С Ткачевым было не скучно. Разговор шел как-то сам собой. Ткачев чем-то напоминал Мартынова: такой же простой, общительный. Ему было о чем рассказать: потомственный рабочий, родившийся и выросший в большом городе, человек, побывавший на войне…

Сначала зашли на почту — Домна отправила письмо и деньги матери. Затем направились на Петроградскую сторону.

Город был шумный и пестрый. Со звоном пробегали по рельсам трамваи. На улицах полно народу, все куда-то спешат. И только немногие прогуливаются неторопливо: с собачками, с зонтиками.

Встречались солдаты и матросы. Некоторые неуклюже ковыляли на костылях, у других — руки на перевязи. И каждый раз при виде этих искалеченных людей у Домны сжималось сердце. Почему-то казалось, что вот так неожиданно она встретит и Проню Юркина.

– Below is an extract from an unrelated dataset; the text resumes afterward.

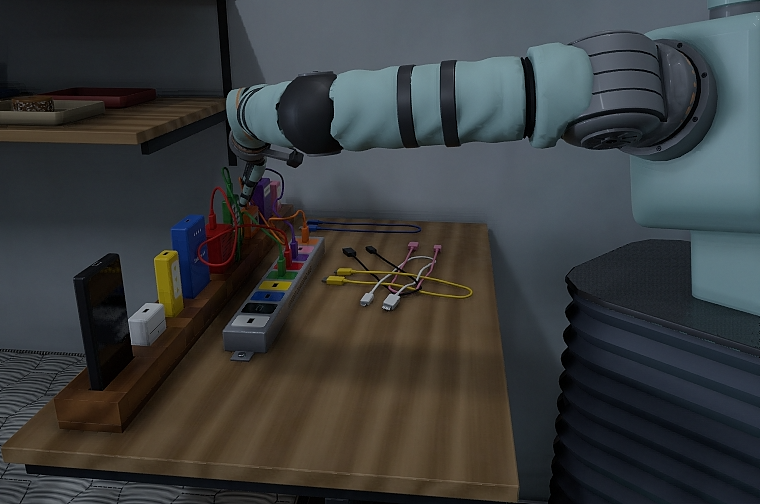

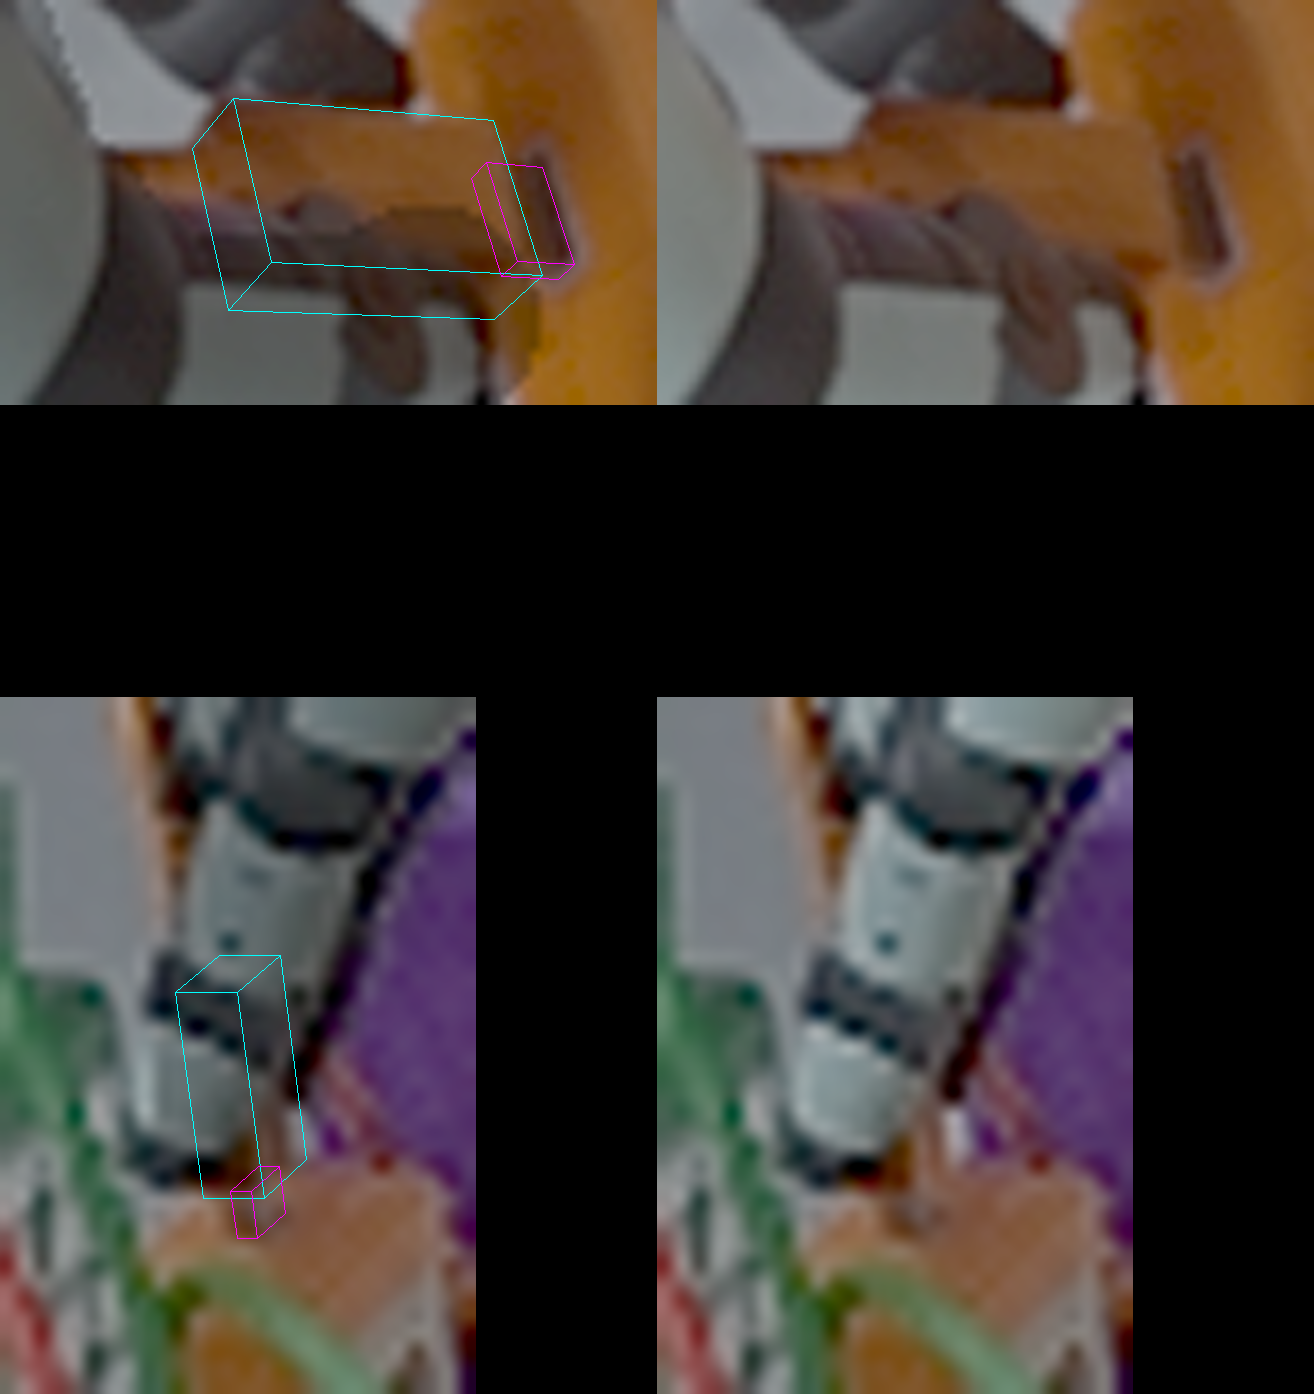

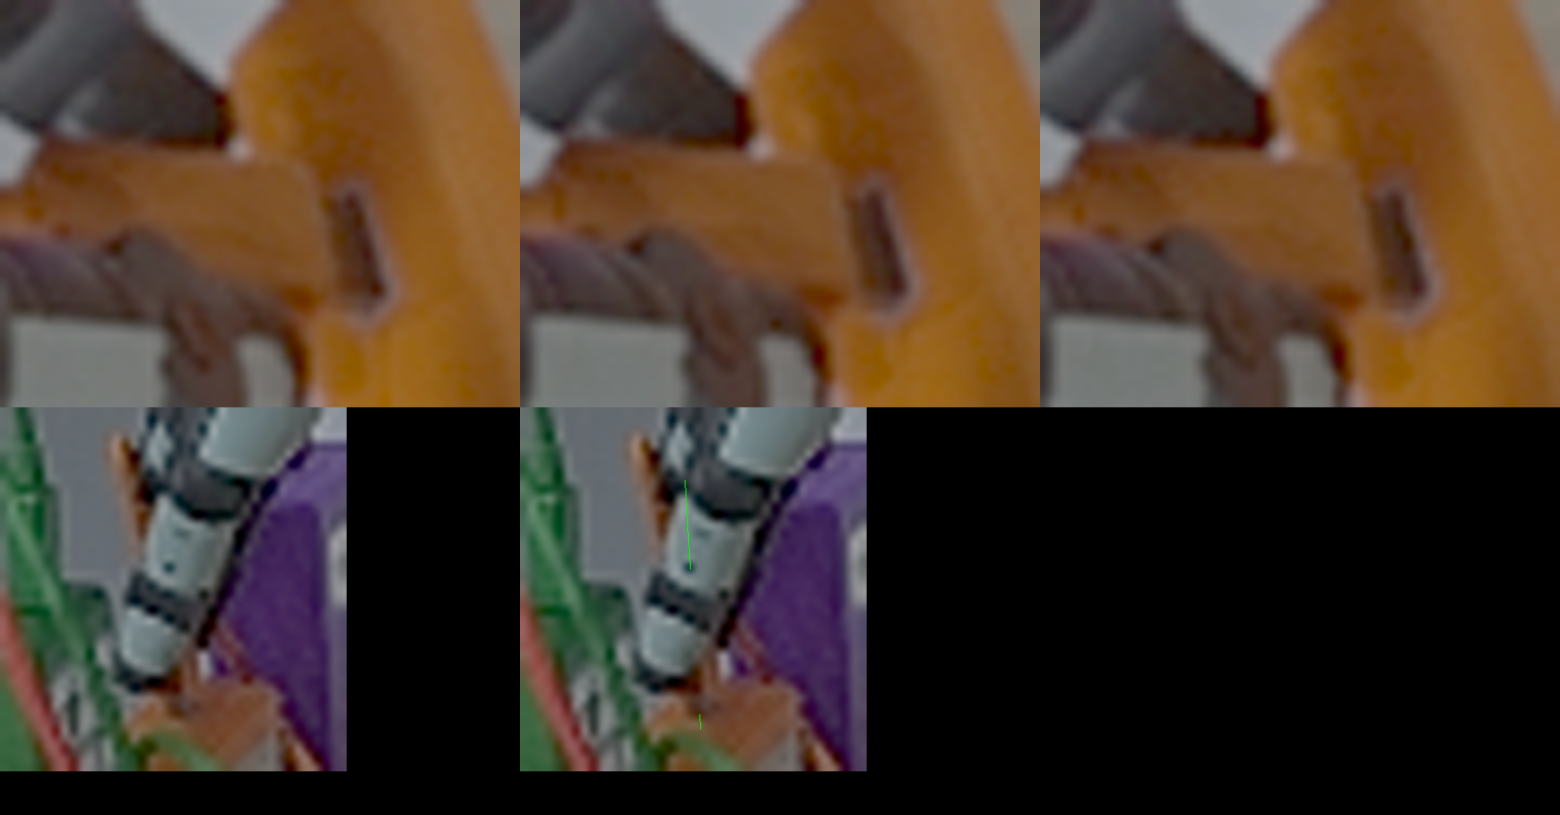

Он прислал ей письмо, в котором писал, что его определили на морскую службу матросом. Больше писем от него не было. Может быть, и он так же где-то ковыляет на костылях?

На Литейном мосту им повстречались конные городовые. Вооруженные всадники по двое в ряду проехали мимо и скрылись за углом. Ткачев проводил их недружелюбным взглядом и сказал негромко:

— Опять они… Как и тогда, в пятом…

— А что тогда было, Иван Петрович?

— Не слыхала? Тогда полили мостовые кровью питерских рабочих.

— Кровью?

— Все началось в январе, в такой же воскресный день. Рабочие шли к царю. Хотели рассказать ему, как голодают дети, что фабриканты и заводчики выжимают последние соки из людей. Шли с царскими портретами, несли хоругви, иконы… А ои-то, наш батюшка царь, приказал стрелять.